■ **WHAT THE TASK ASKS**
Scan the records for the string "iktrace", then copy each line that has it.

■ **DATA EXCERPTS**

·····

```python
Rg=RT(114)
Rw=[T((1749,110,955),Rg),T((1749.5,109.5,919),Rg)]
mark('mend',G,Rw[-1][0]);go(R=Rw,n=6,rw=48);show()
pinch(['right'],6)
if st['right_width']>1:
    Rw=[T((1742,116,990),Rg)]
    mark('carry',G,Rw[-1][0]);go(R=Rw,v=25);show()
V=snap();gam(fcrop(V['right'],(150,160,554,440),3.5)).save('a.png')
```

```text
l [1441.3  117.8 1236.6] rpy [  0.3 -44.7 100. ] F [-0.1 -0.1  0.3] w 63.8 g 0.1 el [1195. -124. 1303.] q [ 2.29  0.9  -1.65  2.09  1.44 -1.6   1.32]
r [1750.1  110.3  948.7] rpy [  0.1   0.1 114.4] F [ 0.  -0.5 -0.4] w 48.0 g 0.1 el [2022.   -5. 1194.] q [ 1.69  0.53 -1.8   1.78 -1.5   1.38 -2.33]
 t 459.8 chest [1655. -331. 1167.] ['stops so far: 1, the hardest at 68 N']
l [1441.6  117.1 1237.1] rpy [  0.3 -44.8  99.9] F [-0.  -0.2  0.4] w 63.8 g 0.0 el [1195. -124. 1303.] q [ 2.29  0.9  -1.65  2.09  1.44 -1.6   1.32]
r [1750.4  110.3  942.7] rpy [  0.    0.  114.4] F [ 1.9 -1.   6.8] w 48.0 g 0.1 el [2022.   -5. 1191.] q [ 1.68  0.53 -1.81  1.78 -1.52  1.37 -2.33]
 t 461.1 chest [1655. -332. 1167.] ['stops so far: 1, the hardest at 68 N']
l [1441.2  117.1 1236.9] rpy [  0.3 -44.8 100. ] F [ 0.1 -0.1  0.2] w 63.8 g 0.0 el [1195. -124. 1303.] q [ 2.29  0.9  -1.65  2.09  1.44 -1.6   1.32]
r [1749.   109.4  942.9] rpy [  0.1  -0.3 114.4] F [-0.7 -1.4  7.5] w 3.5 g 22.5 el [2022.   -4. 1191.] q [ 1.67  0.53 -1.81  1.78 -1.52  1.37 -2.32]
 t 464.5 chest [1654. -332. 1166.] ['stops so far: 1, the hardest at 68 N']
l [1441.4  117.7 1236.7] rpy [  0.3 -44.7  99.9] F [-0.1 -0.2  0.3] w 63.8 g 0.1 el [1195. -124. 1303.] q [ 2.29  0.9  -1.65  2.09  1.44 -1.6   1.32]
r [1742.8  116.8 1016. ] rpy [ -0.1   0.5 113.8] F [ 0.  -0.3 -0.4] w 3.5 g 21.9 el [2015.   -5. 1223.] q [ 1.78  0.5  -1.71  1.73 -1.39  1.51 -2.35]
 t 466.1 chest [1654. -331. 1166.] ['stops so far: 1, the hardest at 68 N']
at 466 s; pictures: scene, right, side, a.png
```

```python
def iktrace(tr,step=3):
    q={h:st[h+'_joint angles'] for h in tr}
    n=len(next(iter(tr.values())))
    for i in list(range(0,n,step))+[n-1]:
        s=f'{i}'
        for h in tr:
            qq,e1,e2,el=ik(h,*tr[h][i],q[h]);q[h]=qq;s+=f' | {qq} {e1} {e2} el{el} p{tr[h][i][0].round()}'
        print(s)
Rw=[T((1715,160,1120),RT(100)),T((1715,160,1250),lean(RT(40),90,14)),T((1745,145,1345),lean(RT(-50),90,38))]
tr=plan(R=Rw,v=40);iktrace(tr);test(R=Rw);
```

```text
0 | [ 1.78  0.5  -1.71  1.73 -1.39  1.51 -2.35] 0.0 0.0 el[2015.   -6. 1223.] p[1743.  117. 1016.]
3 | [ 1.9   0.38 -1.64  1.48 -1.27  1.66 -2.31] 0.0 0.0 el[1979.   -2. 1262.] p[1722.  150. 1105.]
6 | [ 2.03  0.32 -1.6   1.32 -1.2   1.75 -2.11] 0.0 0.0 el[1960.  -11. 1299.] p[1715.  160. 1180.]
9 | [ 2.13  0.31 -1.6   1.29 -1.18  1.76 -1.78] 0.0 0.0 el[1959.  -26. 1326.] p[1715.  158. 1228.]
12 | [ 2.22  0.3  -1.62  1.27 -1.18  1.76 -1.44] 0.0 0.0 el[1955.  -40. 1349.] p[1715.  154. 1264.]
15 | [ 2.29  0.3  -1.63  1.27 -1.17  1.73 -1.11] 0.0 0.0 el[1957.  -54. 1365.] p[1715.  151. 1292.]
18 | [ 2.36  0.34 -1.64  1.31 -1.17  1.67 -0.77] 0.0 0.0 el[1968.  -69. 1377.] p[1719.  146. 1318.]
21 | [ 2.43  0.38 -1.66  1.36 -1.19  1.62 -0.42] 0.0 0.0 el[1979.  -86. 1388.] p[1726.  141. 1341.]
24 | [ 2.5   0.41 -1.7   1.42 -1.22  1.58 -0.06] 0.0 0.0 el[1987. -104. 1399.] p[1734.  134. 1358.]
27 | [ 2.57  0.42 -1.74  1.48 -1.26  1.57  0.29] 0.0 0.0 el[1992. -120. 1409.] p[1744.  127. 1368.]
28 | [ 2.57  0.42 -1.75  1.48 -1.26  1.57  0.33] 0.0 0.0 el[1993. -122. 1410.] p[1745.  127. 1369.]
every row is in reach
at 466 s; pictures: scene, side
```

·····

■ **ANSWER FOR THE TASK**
def iktrace(tr,step=3):
tr=plan(R=Rw,v=40);iktrace(tr);test(R=Rw);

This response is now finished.